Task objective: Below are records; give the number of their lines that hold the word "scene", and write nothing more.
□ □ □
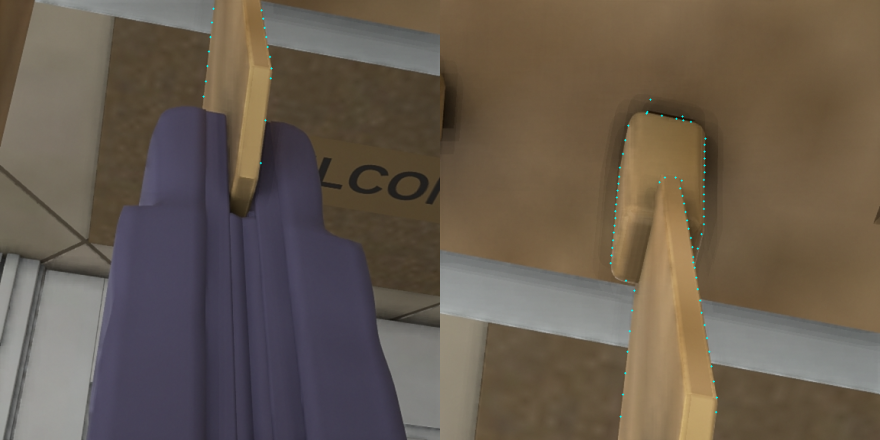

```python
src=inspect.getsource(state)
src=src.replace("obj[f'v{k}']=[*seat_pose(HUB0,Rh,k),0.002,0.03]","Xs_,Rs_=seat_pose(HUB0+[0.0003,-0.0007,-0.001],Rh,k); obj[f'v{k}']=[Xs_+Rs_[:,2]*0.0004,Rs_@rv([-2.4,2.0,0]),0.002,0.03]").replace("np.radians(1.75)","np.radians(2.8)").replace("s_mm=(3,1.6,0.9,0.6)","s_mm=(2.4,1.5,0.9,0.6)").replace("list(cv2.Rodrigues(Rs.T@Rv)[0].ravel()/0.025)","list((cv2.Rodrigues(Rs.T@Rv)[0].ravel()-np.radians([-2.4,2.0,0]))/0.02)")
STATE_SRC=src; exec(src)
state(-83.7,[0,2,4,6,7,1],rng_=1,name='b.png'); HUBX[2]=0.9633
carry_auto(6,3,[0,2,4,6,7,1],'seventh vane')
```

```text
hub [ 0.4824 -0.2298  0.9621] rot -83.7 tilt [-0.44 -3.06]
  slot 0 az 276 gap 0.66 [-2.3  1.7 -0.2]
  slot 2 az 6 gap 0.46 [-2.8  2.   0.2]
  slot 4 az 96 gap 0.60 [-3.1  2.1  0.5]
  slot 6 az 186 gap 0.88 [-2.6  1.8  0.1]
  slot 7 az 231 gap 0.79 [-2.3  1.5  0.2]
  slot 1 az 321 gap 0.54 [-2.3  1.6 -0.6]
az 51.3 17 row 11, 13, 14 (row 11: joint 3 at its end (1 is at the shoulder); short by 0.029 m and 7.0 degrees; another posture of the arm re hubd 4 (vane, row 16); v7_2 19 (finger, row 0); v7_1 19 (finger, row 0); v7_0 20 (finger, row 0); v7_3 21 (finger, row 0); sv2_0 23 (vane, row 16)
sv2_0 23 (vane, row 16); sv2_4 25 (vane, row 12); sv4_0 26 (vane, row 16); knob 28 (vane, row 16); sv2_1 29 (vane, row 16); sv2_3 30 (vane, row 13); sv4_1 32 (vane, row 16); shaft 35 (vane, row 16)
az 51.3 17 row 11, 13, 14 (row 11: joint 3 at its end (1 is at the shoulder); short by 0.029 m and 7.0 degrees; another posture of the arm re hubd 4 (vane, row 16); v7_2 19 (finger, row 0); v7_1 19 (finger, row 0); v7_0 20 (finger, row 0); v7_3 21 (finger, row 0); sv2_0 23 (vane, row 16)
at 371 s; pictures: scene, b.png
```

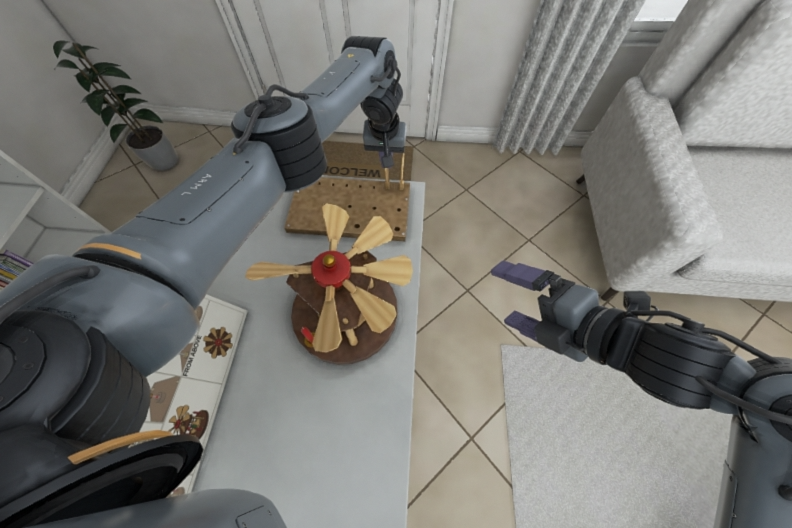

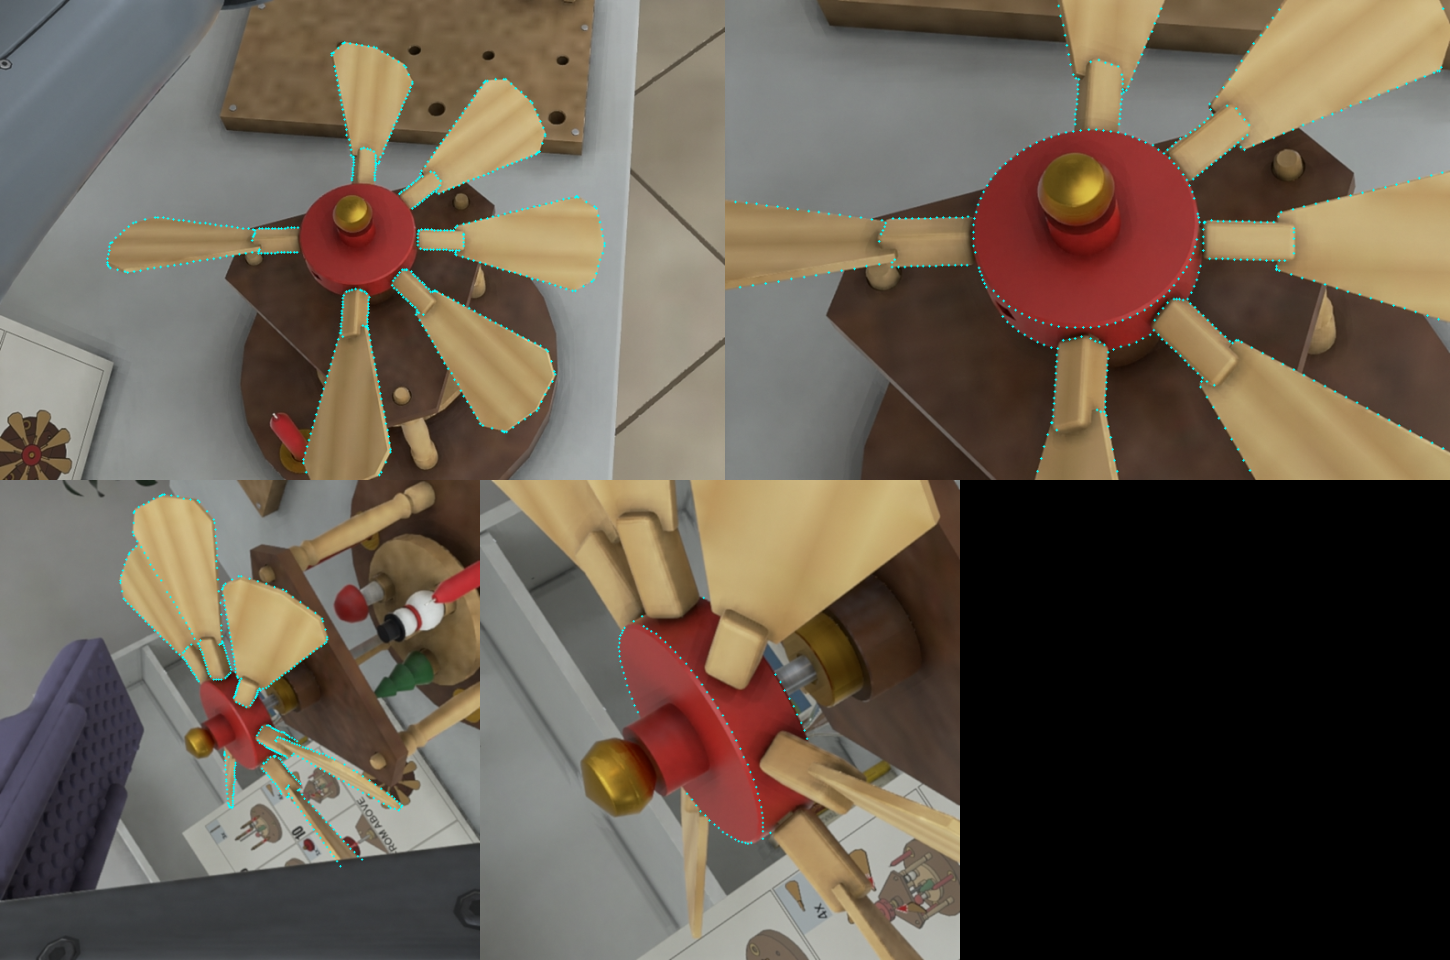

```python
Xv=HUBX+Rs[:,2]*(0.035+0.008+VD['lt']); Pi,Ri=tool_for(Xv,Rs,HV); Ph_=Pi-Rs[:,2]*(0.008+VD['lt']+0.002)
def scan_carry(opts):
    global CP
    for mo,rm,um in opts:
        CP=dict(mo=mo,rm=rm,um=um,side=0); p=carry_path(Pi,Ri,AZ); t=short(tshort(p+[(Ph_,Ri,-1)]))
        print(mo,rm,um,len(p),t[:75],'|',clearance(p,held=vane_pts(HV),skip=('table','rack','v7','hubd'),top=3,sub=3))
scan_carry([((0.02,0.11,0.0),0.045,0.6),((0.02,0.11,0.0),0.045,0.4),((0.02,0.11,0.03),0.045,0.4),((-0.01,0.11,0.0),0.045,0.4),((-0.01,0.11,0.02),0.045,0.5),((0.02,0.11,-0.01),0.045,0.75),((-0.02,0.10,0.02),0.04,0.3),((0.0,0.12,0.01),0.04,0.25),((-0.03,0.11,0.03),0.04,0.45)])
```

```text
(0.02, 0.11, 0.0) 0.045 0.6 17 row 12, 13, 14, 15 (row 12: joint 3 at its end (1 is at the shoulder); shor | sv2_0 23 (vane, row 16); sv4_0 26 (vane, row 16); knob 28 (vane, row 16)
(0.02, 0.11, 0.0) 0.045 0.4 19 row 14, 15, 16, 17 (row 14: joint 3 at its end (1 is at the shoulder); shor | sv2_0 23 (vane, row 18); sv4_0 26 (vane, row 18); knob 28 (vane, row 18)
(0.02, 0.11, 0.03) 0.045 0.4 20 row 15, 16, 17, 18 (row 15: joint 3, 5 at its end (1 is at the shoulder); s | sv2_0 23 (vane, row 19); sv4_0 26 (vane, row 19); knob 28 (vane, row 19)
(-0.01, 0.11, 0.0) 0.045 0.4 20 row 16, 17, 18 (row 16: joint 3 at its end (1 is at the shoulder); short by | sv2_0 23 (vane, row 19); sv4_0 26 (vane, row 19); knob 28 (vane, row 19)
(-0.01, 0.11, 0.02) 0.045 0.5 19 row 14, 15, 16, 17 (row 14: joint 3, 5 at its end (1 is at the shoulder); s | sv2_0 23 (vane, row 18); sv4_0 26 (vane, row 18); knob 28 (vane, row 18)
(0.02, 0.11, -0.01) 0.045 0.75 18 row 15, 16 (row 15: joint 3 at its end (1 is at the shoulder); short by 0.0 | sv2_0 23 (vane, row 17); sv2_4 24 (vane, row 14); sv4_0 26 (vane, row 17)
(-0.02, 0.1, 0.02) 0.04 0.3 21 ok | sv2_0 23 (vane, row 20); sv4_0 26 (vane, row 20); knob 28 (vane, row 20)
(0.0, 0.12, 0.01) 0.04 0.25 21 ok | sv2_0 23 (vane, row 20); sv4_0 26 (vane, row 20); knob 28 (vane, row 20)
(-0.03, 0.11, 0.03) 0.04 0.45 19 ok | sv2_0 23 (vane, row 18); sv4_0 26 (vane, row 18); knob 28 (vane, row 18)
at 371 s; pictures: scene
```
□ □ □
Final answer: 2